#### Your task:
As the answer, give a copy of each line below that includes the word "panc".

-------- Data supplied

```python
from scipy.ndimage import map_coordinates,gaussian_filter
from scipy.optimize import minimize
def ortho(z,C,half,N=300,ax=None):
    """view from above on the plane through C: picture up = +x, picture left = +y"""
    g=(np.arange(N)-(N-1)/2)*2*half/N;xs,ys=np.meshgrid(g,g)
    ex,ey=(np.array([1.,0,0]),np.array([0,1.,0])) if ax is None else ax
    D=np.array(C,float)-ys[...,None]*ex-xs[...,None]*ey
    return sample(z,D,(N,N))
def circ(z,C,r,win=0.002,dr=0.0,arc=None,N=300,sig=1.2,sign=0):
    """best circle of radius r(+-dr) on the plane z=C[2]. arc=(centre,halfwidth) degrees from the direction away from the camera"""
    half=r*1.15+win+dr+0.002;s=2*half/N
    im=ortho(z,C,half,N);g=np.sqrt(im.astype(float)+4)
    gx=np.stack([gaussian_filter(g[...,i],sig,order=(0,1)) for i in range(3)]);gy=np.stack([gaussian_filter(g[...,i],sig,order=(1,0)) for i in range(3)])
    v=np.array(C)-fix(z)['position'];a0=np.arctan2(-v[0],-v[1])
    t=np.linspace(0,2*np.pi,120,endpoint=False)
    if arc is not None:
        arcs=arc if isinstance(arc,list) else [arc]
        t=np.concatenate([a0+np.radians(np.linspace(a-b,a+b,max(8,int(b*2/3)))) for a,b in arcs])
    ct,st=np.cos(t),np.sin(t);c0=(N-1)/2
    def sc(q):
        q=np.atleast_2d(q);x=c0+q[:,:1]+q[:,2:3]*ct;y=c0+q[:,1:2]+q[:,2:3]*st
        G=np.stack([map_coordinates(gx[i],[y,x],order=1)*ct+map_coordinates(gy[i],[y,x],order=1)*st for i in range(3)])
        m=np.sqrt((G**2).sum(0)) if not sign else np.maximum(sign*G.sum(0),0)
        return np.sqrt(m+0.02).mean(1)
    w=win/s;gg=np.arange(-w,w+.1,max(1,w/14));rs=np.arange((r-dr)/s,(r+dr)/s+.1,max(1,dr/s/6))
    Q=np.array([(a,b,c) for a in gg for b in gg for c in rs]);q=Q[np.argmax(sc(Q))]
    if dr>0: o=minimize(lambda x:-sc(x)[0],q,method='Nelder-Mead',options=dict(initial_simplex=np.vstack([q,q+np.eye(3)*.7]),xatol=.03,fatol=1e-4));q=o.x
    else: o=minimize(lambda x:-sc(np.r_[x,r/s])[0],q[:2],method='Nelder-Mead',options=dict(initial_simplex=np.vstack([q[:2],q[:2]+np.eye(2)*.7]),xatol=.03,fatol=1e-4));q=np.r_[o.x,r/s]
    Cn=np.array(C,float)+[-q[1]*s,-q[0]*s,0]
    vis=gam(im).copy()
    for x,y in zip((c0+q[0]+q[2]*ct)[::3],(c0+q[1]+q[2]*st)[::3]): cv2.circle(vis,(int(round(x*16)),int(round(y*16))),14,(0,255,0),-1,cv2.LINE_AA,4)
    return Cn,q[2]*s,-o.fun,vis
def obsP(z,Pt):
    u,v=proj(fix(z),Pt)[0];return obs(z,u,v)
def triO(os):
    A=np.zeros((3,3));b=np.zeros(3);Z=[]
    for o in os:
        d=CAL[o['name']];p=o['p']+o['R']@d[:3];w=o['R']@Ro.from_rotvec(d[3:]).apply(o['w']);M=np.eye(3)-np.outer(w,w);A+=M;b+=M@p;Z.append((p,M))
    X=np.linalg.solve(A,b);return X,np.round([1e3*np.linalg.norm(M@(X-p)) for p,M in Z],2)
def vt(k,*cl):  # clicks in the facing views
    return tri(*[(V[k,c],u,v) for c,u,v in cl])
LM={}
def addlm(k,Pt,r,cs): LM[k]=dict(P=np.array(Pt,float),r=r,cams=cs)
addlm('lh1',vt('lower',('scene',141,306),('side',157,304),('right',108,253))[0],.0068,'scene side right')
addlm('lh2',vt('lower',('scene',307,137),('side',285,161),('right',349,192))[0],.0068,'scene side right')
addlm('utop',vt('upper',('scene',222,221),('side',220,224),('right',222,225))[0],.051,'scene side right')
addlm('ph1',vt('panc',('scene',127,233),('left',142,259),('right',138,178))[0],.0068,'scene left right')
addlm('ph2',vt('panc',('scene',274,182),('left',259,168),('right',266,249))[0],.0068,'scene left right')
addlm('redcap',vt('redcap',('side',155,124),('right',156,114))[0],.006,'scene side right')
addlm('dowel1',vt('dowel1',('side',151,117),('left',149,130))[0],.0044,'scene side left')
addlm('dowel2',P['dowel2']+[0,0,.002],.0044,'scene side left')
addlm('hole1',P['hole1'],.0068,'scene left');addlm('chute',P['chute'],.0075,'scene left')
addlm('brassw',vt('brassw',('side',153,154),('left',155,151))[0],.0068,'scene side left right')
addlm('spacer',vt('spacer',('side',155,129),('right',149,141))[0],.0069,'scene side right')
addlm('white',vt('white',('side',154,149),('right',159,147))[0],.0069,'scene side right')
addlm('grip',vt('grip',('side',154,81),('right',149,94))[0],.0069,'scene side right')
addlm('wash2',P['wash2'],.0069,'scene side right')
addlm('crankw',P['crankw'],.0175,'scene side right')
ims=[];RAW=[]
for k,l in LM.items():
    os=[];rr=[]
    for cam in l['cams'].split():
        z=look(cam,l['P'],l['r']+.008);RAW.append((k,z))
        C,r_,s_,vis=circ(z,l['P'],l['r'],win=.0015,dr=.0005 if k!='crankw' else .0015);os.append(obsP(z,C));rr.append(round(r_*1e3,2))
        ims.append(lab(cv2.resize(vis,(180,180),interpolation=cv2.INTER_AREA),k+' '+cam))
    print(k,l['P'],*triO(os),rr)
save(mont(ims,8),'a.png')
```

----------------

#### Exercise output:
addlm('ph1',vt('panc',('scene',127,233),('left',142,259),('right',138,178))[0],.0068,'scene left right')
addlm('ph2',vt('panc',('scene',274,182),('left',259,168),('right',266,249))[0],.0068,'scene left right')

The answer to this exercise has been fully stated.